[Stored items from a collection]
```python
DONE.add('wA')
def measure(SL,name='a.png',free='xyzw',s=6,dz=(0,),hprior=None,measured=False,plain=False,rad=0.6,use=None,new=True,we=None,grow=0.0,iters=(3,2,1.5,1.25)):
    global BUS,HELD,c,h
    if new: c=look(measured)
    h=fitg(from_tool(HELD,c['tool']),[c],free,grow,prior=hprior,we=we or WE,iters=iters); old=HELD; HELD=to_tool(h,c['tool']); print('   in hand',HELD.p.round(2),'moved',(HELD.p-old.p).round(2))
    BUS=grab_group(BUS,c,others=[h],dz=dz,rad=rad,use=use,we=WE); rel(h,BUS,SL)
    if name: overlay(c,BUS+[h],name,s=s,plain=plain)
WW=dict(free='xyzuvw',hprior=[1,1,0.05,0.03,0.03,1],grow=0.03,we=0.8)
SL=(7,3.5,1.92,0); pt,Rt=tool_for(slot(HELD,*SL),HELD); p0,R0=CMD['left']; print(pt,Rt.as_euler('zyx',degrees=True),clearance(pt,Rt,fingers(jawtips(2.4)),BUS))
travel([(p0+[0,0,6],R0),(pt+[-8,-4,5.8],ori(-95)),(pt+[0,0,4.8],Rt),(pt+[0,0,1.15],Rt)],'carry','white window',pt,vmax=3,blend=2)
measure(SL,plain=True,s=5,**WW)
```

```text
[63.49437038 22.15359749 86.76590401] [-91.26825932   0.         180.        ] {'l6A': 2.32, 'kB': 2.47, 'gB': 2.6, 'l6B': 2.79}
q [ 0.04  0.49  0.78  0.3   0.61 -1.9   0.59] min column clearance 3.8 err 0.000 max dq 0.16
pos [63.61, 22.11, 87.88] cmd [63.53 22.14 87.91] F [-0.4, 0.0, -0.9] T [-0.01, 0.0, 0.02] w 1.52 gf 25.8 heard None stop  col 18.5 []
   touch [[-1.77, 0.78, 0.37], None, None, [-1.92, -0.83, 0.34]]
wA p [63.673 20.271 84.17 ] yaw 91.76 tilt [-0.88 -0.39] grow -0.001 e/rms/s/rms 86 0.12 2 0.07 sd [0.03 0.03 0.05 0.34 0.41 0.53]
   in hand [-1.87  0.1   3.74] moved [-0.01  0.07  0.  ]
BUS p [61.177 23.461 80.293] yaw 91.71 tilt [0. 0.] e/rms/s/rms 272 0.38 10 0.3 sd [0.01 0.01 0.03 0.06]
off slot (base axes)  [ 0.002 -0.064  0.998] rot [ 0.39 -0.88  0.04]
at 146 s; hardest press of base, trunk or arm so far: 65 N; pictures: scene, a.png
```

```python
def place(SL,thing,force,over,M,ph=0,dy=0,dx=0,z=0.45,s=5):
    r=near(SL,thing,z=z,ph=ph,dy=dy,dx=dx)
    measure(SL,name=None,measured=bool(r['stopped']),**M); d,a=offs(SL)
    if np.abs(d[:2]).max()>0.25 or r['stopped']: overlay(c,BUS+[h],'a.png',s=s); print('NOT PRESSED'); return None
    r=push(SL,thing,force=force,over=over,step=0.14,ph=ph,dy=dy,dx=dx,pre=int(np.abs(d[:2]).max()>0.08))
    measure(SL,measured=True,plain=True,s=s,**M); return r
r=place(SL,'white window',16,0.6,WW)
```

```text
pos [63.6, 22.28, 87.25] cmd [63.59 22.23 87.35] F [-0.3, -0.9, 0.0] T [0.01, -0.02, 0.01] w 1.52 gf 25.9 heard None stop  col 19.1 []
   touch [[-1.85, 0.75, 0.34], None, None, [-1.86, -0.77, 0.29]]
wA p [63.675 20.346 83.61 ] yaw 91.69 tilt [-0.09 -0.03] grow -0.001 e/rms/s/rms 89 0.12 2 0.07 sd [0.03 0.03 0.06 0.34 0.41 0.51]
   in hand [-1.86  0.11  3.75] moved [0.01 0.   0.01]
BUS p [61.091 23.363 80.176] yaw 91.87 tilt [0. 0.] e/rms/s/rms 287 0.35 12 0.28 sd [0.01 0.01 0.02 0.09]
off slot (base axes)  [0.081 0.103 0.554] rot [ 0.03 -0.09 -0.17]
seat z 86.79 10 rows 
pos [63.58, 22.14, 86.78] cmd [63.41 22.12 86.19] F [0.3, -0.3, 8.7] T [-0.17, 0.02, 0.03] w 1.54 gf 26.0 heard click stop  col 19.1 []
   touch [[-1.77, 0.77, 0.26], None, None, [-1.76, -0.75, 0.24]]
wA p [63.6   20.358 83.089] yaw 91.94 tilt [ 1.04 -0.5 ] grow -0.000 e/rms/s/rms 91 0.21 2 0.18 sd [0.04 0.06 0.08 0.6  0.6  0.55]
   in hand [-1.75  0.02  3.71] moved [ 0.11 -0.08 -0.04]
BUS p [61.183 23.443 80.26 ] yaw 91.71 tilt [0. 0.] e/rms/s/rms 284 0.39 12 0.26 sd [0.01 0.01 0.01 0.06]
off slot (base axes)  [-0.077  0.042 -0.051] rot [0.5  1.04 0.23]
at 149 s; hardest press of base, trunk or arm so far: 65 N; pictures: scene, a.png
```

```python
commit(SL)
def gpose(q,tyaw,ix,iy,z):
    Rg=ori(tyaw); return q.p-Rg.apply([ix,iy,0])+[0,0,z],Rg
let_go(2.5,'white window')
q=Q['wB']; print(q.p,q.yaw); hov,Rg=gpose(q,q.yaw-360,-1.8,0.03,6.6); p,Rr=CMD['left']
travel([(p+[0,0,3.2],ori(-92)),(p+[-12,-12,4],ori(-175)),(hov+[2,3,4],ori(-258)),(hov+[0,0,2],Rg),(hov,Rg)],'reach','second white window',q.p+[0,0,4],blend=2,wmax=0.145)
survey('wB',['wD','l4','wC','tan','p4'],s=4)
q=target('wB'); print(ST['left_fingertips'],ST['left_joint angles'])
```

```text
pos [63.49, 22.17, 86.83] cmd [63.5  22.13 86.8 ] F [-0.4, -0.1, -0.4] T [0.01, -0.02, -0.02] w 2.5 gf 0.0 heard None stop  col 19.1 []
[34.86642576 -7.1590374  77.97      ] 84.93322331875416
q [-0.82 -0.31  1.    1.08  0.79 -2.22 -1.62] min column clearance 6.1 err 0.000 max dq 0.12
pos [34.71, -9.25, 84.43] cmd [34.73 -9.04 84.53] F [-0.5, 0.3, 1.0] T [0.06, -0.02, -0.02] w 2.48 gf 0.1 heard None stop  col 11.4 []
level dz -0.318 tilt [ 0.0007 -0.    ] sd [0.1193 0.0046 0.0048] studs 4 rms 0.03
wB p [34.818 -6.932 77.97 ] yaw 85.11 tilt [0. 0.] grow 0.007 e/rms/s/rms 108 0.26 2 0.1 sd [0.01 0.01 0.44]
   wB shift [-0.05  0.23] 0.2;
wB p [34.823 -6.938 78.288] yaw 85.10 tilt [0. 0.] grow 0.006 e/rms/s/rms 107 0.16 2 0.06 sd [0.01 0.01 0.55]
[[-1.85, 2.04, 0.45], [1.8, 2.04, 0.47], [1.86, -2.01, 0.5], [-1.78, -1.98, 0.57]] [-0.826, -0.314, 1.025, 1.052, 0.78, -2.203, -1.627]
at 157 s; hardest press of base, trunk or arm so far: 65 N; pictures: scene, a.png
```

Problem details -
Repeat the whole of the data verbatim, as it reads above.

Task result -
```python
DONE.add('wA')
def measure(SL,name='a.png',free='xyzw',s=6,dz=(0,),hprior=None,measured=False,plain=False,rad=0.6,use=None,new=True,we=None,grow=0.0,iters=(3,2,1.5,1.25)):
    global BUS,HELD,c,h
    if new: c=look(measured)
    h=fitg(from_tool(HELD,c['tool']),[c],free,grow,prior=hprior,we=we or WE,iters=iters); old=HELD; HELD=to_tool(h,c['tool']); print('   in hand',HELD.p.round(2),'moved',(HELD.p-old.p).round(2))
    BUS=grab_group(BUS,c,others=[h],dz=dz,rad=rad,use=use,we=WE); rel(h,BUS,SL)
    if name: overlay(c,BUS+[h],name,s=s,plain=plain)
WW=dict(free='xyzuvw',hprior=[1,1,0.05,0.03,0.03,1],grow=0.03,we=0.8)
SL=(7,3.5,1.92,0); pt,Rt=tool_for(slot(HELD,*SL),HELD); p0,R0=CMD['left']; print(pt,Rt.as_euler('zyx',degrees=True),clearance(pt,Rt,fingers(jawtips(2.4)),BUS))
travel([(p0+[0,0,6],R0),(pt+[-8,-4,5.8],ori(-95)),(pt+[0,0,4.8],Rt),(pt+[0,0,1.15],Rt)],'carry','white window',pt,vmax=3,blend=2)
measure(SL,plain=True,s=5,**WW)
```

```text
[63.49437038 22.15359749 86.76590401] [-91.26825932   0.         180.        ] {'l6A': 2.32, 'kB': 2.47, 'gB': 2.6, 'l6B': 2.79}
q [ 0.04  0.49  0.78  0.3   0.61 -1.9   0.59] min column clearance 3.8 err 0.000 max dq 0.16
pos [63.61, 22.11, 87.88] cmd [63.53 22.14 87.91] F [-0.4, 0.0, -0.9] T [-0.01, 0.0, 0.02] w 1.52 gf 25.8 heard None stop  col 18.5 []
   touch [[-1.77, 0.78, 0.37], None, None, [-1.92, -0.83, 0.34]]
wA p [63.673 20.271 84.17 ] yaw 91.76 tilt [-0.88 -0.39] grow -0.001 e/rms/s/rms 86 0.12 2 0.07 sd [0.03 0.03 0.05 0.34 0.41 0.53]
   in hand [-1.87  0.1   3.74] moved [-0.01  0.07  0.  ]
BUS p [61.177 23.461 80.293] yaw 91.71 tilt [0. 0.] e/rms/s/rms 272 0.38 10 0.3 sd [0.01 0.01 0.03 0.06]
off slot (base axes)  [ 0.002 -0.064  0.998] rot [ 0.39 -0.88  0.04]
at 146 s; hardest press of base, trunk or arm so far: 65 N; pictures: scene, a.png
```

```python
def place(SL,thing,force,over,M,ph=0,dy=0,dx=0,z=0.45,s=5):
    r=near(SL,thing,z=z,ph=ph,dy=dy,dx=dx)
    measure(SL,name=None,measured=bool(r['stopped']),**M); d,a=offs(SL)
    if np.abs(d[:2]).max()>0.25 or r['stopped']: overlay(c,BUS+[h],'a.png',s=s); print('NOT PRESSED'); return None
    r=push(SL,thing,force=force,over=over,step=0.14,ph=ph,dy=dy,dx=dx,pre=int(np.abs(d[:2]).max()>0.08))
    measure(SL,measured=True,plain=True,s=s,**M); return r
r=place(SL,'white window',16,0.6,WW)
```

```text
pos [63.6, 22.28, 87.25] cmd [63.59 22.23 87.35] F [-0.3, -0.9, 0.0] T [0.01, -0.02, 0.01] w 1.52 gf 25.9 heard None stop  col 19.1 []
   touch [[-1.85, 0.75, 0.34], None, None, [-1.86, -0.77, 0.29]]
wA p [63.675 20.346 83.61 ] yaw 91.69 tilt [-0.09 -0.03] grow -0.001 e/rms/s/rms 89 0.12 2 0.07 sd [0.03 0.03 0.06 0.34 0.41 0.51]
   in hand [-1.86  0.11  3.75] moved [0.01 0.   0.01]
BUS p [61.091 23.363 80.176] yaw 91.87 tilt [0. 0.] e/rms/s/rms 287 0.35 12 0.28 sd [0.01 0.01 0.02 0.09]
off slot (base axes)  [0.081 0.103 0.554] rot [ 0.03 -0.09 -0.17]
seat z 86.79 10 rows 
pos [63.58, 22.14, 86.78] cmd [63.41 22.12 86.19] F [0.3, -0.3, 8.7] T [-0.17, 0.02, 0.03] w 1.54 gf 26.0 heard click stop  col 19.1 []
   touch [[-1.77, 0.77, 0.26], None, None, [-1.76, -0.75, 0.24]]
wA p [63.6   20.358 83.089] yaw 91.94 tilt [ 1.04 -0.5 ] grow -0.000 e/rms/s/rms 91 0.21 2 0.18 sd [0.04 0.06 0.08 0.6  0.6  0.55]
   in hand [-1.75  0.02  3.71] moved [ 0.11 -0.08 -0.04]
BUS p [61.183 23.443 80.26 ] yaw 91.71 tilt [0. 0.] e/rms/s/rms 284 0.39 12 0.26 sd [0.01 0.01 0.01 0.06]
off slot (base axes)  [-0.077  0.042 -0.051] rot [0.5  1.04 0.23]
at 149 s; hardest press of base, trunk or arm so far: 65 N; pictures: scene, a.png
```

```python
commit(SL)
def gpose(q,tyaw,ix,iy,z):
    Rg=ori(tyaw); return q.p-Rg.apply([ix,iy,0])+[0,0,z],Rg
let_go(2.5,'white window')
q=Q['wB']; print(q.p,q.yaw); hov,Rg=gpose(q,q.yaw-360,-1.8,0.03,6.6); p,Rr=CMD['left']
travel([(p+[0,0,3.2],ori(-92)),(p+[-12,-12,4],ori(-175)),(hov+[2,3,4],ori(-258)),(hov+[0,0,2],Rg),(hov,Rg)],'reach','second white window',q.p+[0,0,4],blend=2,wmax=0.145)
survey('wB',['wD','l4','wC','tan','p4'],s=4)
q=target('wB'); print(ST['left_fingertips'],ST['left_joint angles'])
```

```text
pos [63.49, 22.17, 86.83] cmd [63.5  22.13 86.8 ] F [-0.4, -0.1, -0.4] T [0.01, -0.02, -0.02] w 2.5 gf 0.0 heard None stop  col 19.1 []
[34.86642576 -7.1590374  77.97      ] 84.93322331875416
q [-0.82 -0.31  1.    1.08  0.79 -2.22 -1.62] min column clearance 6.1 err 0.000 max dq 0.12
pos [34.71, -9.25, 84.43] cmd [34.73 -9.04 84.53] F [-0.5, 0.3, 1.0] T [0.06, -0.02, -0.02] w 2.48 gf 0.1 heard None stop  col 11.4 []
level dz -0.318 tilt [ 0.0007 -0.    ] sd [0.1193 0.0046 0.0048] studs 4 rms 0.03
wB p [34.818 -6.932 77.97 ] yaw 85.11 tilt [0. 0.] grow 0.007 e/rms/s/rms 108 0.26 2 0.1 sd [0.01 0.01 0.44]
   wB shift [-0.05  0.23] 0.2;
wB p [34.823 -6.938 78.288] yaw 85.10 tilt [0. 0.] grow 0.006 e/rms/s/rms 107 0.16 2 0.06 sd [0.01 0.01 0.55]
[[-1.85, 2.04, 0.45], [1.8, 2.04, 0.47], [1.86, -2.01, 0.5], [-1.78, -1.98, 0.57]] [-0.826, -0.314, 1.025, 1.052, 0.78, -2.203, -1.627]
at 157 s; hardest press of base, trunk or arm so far: 65 N; pictures: scene, a.png
```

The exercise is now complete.